Piezoelectric
Piezoelectricity is the electric charge that accumulates in certain solid materials (such as crystals, certain ceramics, and biological matter such as bone, DNA and various proteins) in response to applied mechanical stress. The word piezoelectricity means electricity resulting from pressure. It is derived from the Greek piezo or piezein (πιέζειν), which means to squeeze or press, and electric or electron (ήλεκτρον), which means amber, an ancient source of electric charge.
Piezoelectricity was discovered in 1880 by French physicists Jacques and Pierre Curie.
The piezoelectric effect is understood as the linear electromechanical interaction between the mechanical and the electrical state in crystalline materials with no inversion symmetry.
The piezoelectric effect is a reversible process in that materials exhibiting the direct piezoelectric effect (the internal generation of electrical charge resulting from an applied mechanical force) also exhibit the reverse piezoelectric effect (the internal generation of a mechanical strain resulting from an applied electrical field). For example, lead zirconate titanate crystals will generate measurable piezoelectricity when their static structure is deformed by about 0.1% of the original dimension. Conversely, those same crystals will change about 0.1% of their static dimension when an external electric field is applied to the material. The inverse piezoelectric effect is used in production of ultrasonic sound waves.

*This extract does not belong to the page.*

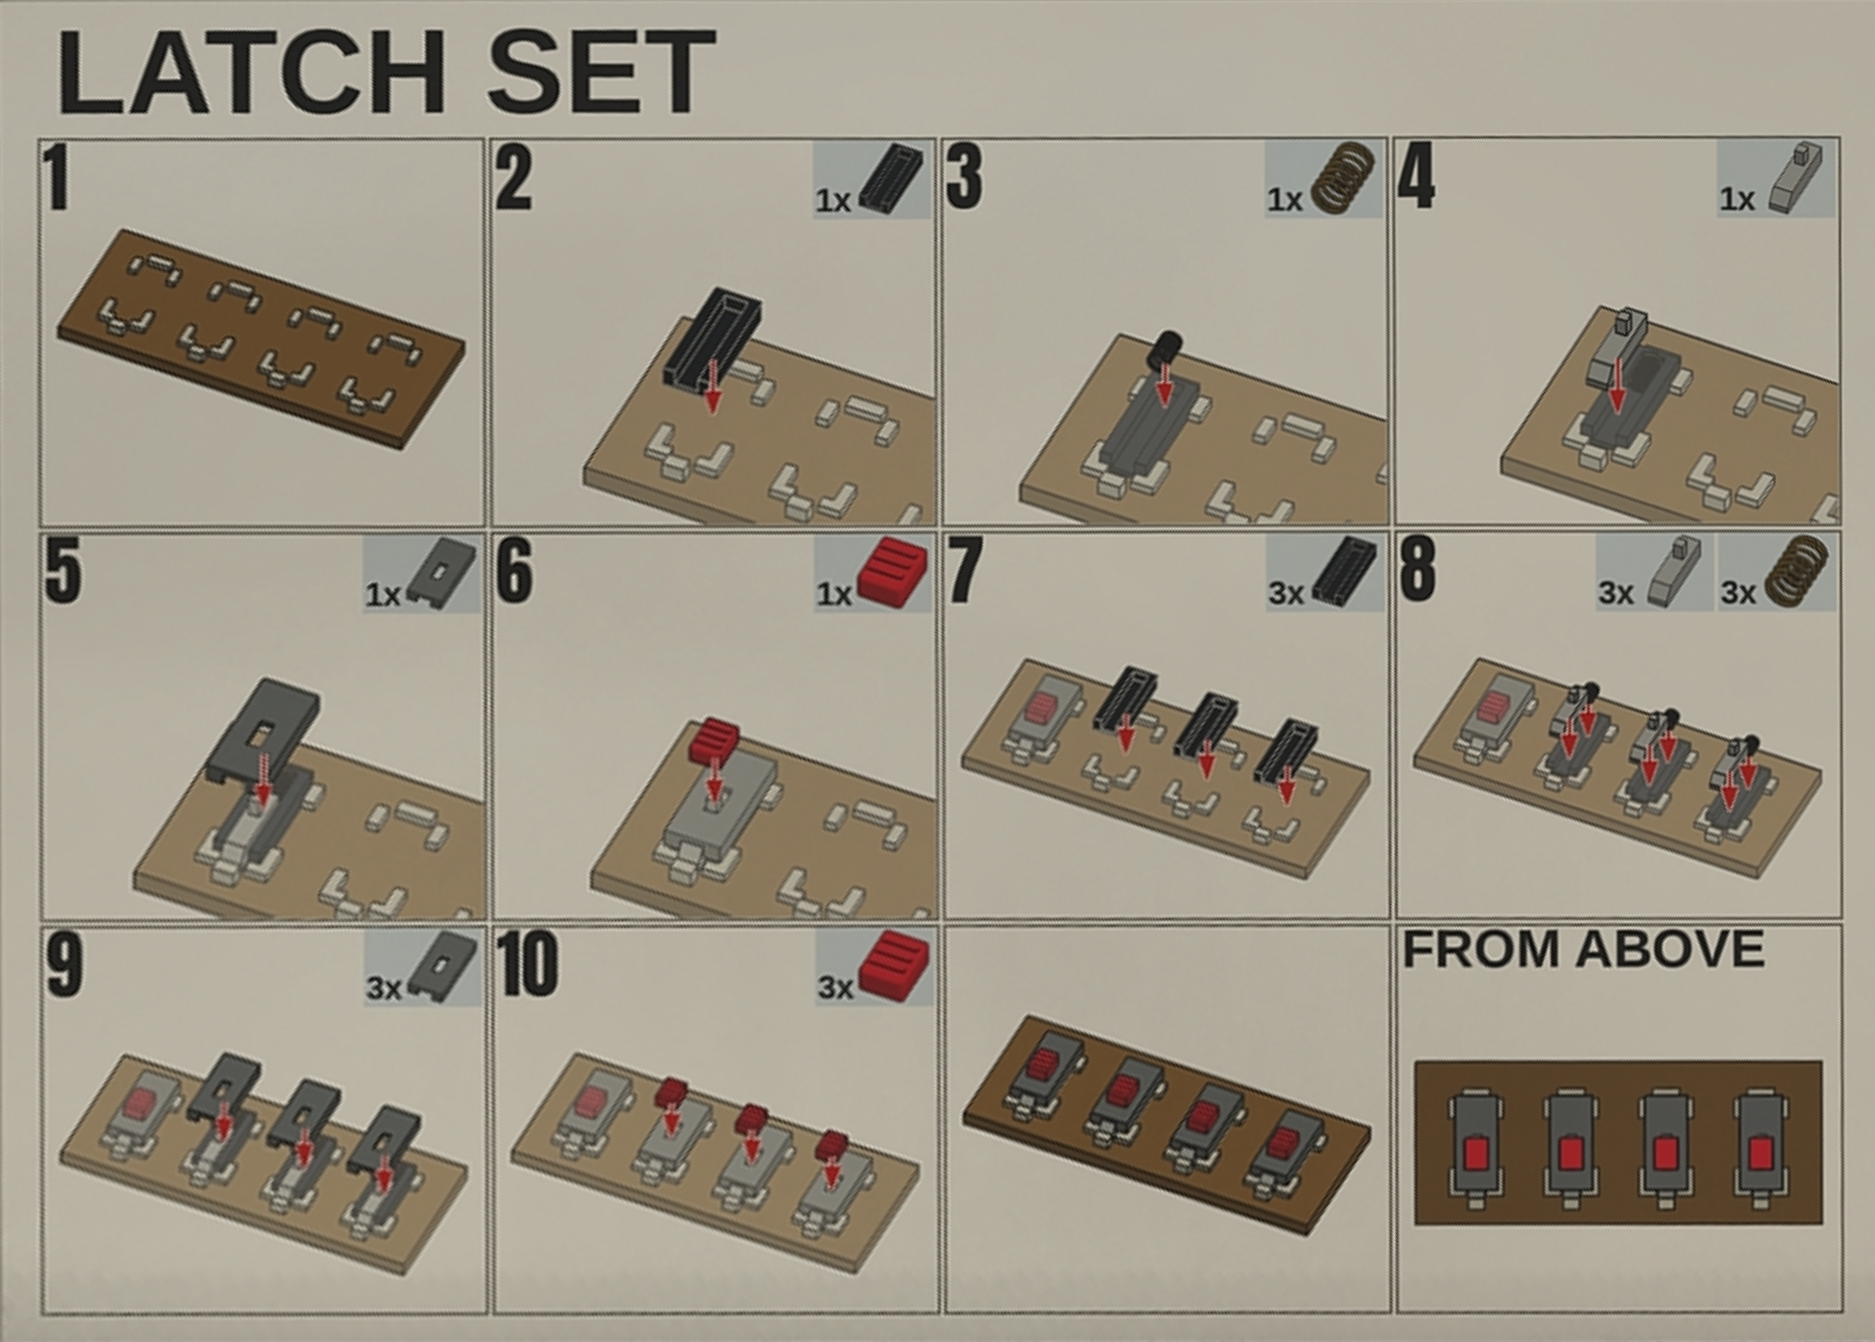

Piezoelectricity is found in useful applications such as the production and detection of sound, generation of high voltages, electronic frequency generation, microbalances, to drive an ultrasonic nozzle, and ultrafine focusing of optical assemblies. It is also the basis of a number of scientific instrumental techniques with atomic resolution, the scanning probe microscopies such as STM, AFM, MTA, SNOM, etc., and everyday uses such as acting as the ignition source for cigarette lighters and push-start propane barbecues.
Reliable intraoperative delineation of tumor from healthy brain tissue is essentially based on the neurosurgeon's visual aspect and tactile impression of the considered tissue, which is-due to inherent low brain consistency contrast-a challenging task. Development of an intelligent artificial intraoperative tactile perception will be a relevant task to improve the safety during surgery, especially when-as for neuroendoscopy-tactile perception will be damped or-as for surgical robotic applications-will not be a priori existent.
Stroop et al. from the Department of Neurosurgery, Academic Hospital Cologne-Merheim, Department of Engineering Technology (INDI), Vrije Universiteit Brussel, Brussels, Belgium, presented the enhancements and the evaluation of a tactile sensor based on the use of a piezoelectric tactile sensor.
A robotic-driven piezoelectric bimorph sensor was excited using multisine to obtain the frequency response function of the contact between the sensor and fresh ex vivo porcine tissue probes. Based on load-depth, relaxation and creep response tests, viscoelastic parameters E1 and E2 for the elastic moduli and η for the viscosity coefficient have been obtained allowing tissue classification. Data analysis was performed by a multivariate cluster algorithm.
Cluster algorithm assigned five clusters for the assignment of white matter, basal ganglia and thalamus probes. Basal ganglia and white matter have been assigned to a common cluster, revealing a less discriminatory power for these tissue types, whereas thalamus was exclusively delineated; gray matter could even be separated in subclusters.
Bimorph-based, multisine-excited tactile sensors reveal a high sensitivity in ex vivo tissue-type differentiation. Although, the sensor principle has to be further evaluated, these data are promising 1).